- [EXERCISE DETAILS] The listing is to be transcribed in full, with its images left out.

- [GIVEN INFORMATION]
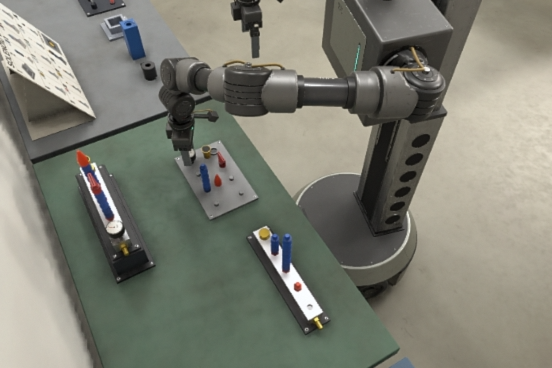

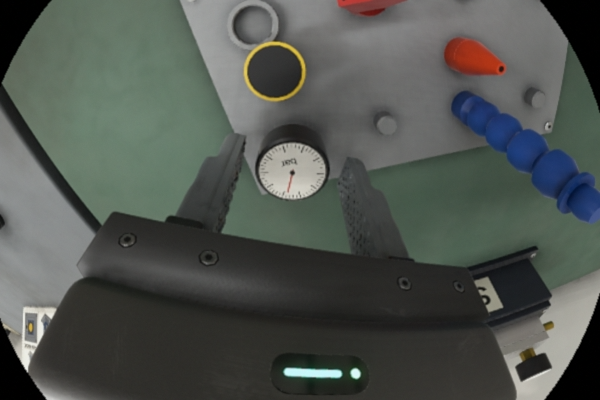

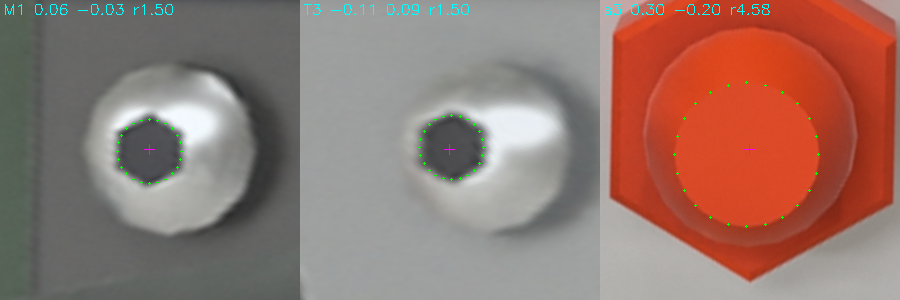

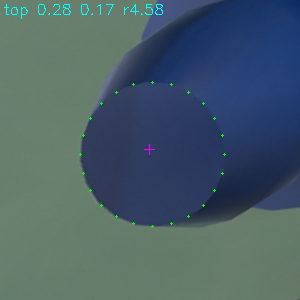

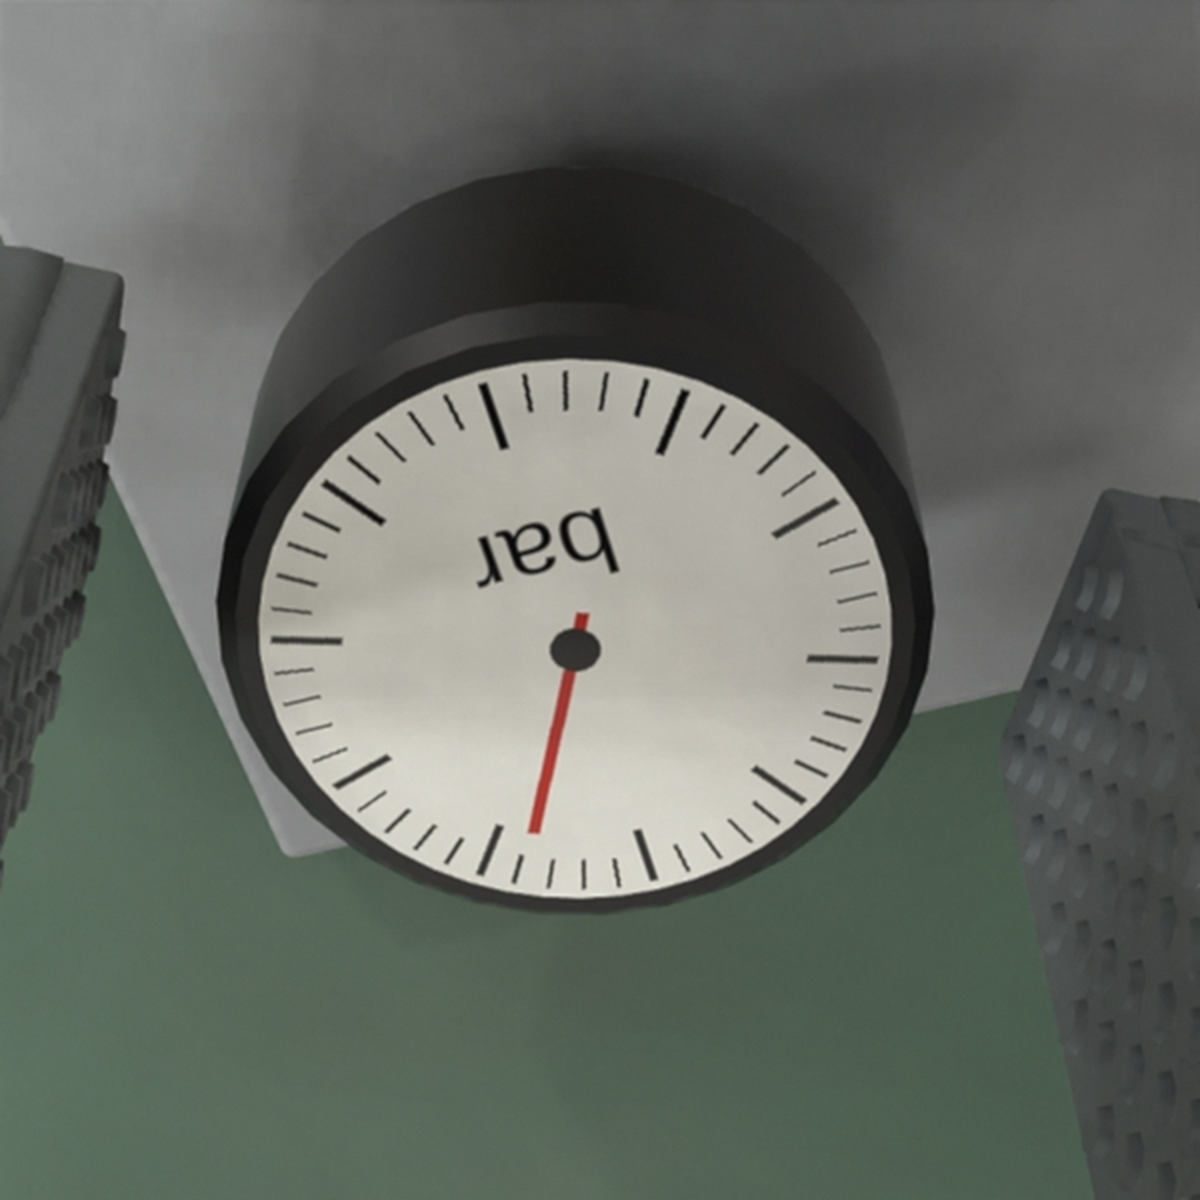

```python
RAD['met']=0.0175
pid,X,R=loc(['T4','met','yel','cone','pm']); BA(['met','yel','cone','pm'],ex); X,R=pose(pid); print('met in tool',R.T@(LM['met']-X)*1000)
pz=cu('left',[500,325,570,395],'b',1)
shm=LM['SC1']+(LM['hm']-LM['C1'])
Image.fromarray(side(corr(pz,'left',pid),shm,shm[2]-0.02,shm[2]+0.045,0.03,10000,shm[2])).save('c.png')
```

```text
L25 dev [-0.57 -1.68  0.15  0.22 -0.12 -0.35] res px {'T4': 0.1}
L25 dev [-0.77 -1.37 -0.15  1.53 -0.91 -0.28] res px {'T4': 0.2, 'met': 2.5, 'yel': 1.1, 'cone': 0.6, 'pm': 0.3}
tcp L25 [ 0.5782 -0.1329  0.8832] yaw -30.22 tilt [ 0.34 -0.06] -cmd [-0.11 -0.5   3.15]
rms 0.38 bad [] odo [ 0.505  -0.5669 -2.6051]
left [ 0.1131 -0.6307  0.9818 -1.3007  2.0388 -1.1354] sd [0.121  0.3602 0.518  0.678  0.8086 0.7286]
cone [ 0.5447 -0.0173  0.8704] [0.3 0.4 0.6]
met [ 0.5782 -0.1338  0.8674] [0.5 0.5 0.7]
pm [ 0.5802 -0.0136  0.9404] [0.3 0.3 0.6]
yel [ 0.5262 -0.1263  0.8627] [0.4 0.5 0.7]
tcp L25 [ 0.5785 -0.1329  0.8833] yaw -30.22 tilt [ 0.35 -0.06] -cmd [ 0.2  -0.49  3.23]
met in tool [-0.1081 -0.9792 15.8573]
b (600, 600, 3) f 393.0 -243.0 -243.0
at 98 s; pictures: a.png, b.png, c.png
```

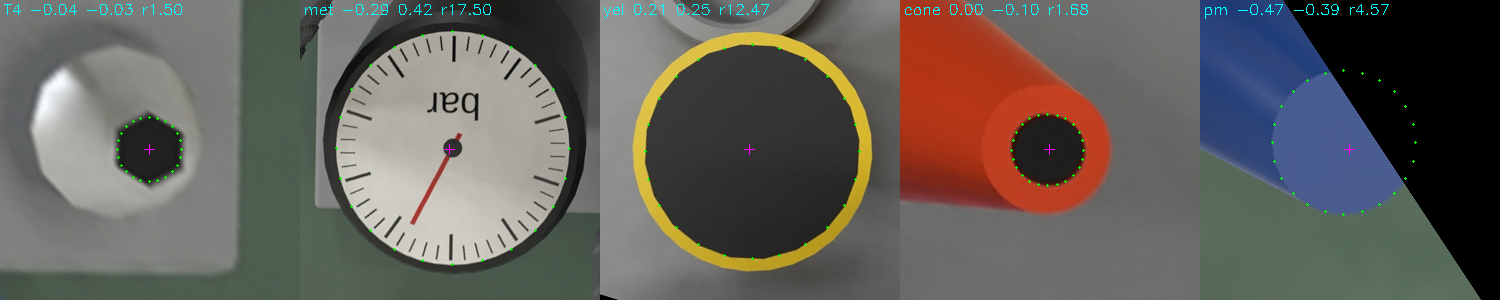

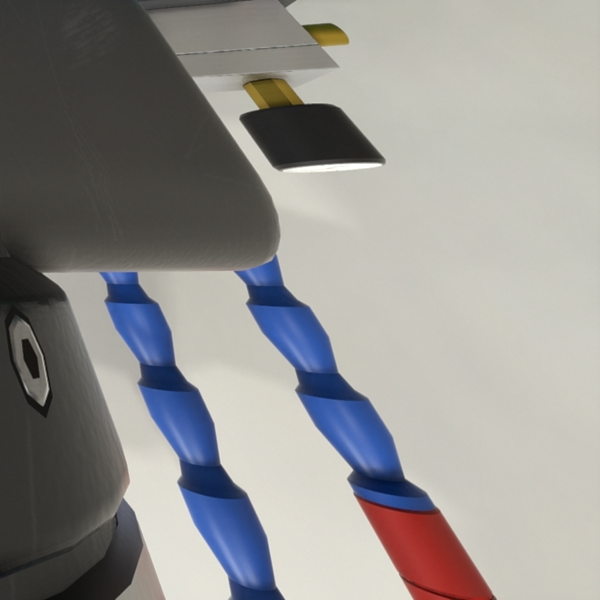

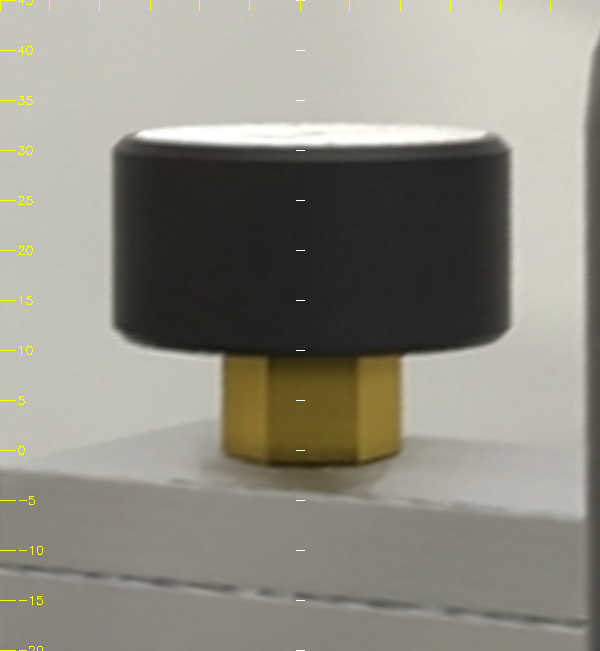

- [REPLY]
```python
RAD['met']=0.0175
pid,X,R=loc(['T4','met','yel','cone','pm']); BA(['met','yel','cone','pm'],ex); X,R=pose(pid); print('met in tool',R.T@(LM['met']-X)*1000)
pz=cu('left',[500,325,570,395],'b',1)
shm=LM['SC1']+(LM['hm']-LM['C1'])
Image.fromarray(side(corr(pz,'left',pid),shm,shm[2]-0.02,shm[2]+0.045,0.03,10000,shm[2])).save('c.png')
```

```text
L25 dev [-0.57 -1.68  0.15  0.22 -0.12 -0.35] res px {'T4': 0.1}
L25 dev [-0.77 -1.37 -0.15  1.53 -0.91 -0.28] res px {'T4': 0.2, 'met': 2.5, 'yel': 1.1, 'cone': 0.6, 'pm': 0.3}
tcp L25 [ 0.5782 -0.1329  0.8832] yaw -30.22 tilt [ 0.34 -0.06] -cmd [-0.11 -0.5   3.15]
rms 0.38 bad [] odo [ 0.505  -0.5669 -2.6051]
left [ 0.1131 -0.6307  0.9818 -1.3007  2.0388 -1.1354] sd [0.121  0.3602 0.518  0.678  0.8086 0.7286]
cone [ 0.5447 -0.0173  0.8704] [0.3 0.4 0.6]
met [ 0.5782 -0.1338  0.8674] [0.5 0.5 0.7]
pm [ 0.5802 -0.0136  0.9404] [0.3 0.3 0.6]
yel [ 0.5262 -0.1263  0.8627] [0.4 0.5 0.7]
tcp L25 [ 0.5785 -0.1329  0.8833] yaw -30.22 tilt [ 0.35 -0.06] -cmd [ 0.2  -0.49  3.23]
met in tool [-0.1081 -0.9792 15.8573]
b (600, 600, 3) f 393.0 -243.0 -243.0
at 98 s; pictures: a.png, b.png, c.png
```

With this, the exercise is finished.